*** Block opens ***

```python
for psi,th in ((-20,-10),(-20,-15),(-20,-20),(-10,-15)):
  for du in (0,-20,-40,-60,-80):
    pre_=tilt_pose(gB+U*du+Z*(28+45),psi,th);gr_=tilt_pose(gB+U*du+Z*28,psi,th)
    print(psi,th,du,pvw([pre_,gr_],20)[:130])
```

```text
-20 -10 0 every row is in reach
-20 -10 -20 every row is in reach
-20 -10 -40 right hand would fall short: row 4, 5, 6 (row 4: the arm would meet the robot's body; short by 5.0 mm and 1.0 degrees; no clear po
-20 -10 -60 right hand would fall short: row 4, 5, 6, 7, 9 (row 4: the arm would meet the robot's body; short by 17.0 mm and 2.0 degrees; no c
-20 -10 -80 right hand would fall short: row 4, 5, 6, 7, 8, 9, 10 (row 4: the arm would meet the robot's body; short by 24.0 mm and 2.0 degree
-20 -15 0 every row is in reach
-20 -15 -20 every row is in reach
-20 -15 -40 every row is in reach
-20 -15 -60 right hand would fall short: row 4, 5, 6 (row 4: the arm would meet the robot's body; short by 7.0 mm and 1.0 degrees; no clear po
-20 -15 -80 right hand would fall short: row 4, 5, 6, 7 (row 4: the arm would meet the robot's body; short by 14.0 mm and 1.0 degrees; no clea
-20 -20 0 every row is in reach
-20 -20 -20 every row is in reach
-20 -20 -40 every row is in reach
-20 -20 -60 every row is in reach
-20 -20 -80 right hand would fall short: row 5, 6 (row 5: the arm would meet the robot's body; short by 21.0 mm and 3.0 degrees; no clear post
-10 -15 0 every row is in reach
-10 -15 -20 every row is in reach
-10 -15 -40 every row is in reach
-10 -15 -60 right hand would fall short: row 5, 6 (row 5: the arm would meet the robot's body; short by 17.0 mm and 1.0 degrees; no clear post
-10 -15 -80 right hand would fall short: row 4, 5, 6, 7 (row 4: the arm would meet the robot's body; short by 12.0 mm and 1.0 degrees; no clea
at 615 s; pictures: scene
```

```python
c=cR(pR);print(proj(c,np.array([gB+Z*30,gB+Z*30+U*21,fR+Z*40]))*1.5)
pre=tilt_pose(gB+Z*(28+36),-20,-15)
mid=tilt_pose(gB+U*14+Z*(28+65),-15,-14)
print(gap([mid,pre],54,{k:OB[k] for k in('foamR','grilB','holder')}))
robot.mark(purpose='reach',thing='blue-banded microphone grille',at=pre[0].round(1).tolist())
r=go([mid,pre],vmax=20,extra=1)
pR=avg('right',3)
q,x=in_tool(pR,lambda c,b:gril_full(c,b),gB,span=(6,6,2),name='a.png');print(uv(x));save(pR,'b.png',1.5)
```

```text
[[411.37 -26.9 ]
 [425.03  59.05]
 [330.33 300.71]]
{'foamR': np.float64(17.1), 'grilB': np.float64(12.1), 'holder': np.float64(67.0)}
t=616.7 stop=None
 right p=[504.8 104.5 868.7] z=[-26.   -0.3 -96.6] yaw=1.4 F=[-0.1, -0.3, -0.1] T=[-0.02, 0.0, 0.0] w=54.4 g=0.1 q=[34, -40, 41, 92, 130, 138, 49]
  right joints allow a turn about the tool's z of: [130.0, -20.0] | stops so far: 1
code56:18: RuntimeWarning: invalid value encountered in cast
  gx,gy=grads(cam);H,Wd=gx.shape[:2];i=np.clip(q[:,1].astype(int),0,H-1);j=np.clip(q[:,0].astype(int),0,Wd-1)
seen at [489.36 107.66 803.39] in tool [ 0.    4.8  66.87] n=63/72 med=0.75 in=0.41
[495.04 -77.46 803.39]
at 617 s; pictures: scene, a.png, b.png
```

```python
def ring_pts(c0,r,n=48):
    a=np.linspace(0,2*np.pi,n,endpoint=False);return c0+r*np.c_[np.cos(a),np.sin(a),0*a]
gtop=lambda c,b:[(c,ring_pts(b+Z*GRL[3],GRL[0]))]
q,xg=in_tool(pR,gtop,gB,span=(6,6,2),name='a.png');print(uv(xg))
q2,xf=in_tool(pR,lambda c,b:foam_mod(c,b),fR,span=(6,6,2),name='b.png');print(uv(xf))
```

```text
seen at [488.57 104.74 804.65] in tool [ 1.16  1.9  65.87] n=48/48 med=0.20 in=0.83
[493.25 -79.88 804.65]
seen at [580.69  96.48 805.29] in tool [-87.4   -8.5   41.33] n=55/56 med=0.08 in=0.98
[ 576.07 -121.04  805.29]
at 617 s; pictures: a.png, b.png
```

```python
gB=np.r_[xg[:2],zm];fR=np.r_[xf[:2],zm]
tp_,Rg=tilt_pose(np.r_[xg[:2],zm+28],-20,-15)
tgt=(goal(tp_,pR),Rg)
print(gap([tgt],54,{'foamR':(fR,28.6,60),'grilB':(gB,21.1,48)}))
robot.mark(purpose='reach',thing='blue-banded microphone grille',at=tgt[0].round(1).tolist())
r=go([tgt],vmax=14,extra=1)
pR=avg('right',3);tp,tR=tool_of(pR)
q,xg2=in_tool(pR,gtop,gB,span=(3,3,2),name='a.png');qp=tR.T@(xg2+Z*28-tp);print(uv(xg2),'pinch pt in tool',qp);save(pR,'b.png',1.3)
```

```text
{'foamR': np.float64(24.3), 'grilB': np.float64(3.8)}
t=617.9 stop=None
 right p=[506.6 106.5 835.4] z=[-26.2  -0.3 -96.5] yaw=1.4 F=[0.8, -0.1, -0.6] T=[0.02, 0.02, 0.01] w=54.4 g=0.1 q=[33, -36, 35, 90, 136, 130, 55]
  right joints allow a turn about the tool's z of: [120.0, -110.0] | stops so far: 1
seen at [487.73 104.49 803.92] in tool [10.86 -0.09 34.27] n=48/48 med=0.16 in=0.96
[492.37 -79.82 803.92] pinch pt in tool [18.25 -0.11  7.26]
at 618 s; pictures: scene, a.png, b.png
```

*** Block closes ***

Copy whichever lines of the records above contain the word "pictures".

at 615 s; pictures: scene
at 617 s; pictures: scene, a.png, b.png
at 617 s; pictures: a.png, b.png
at 618 s; pictures: scene, a.png, b.png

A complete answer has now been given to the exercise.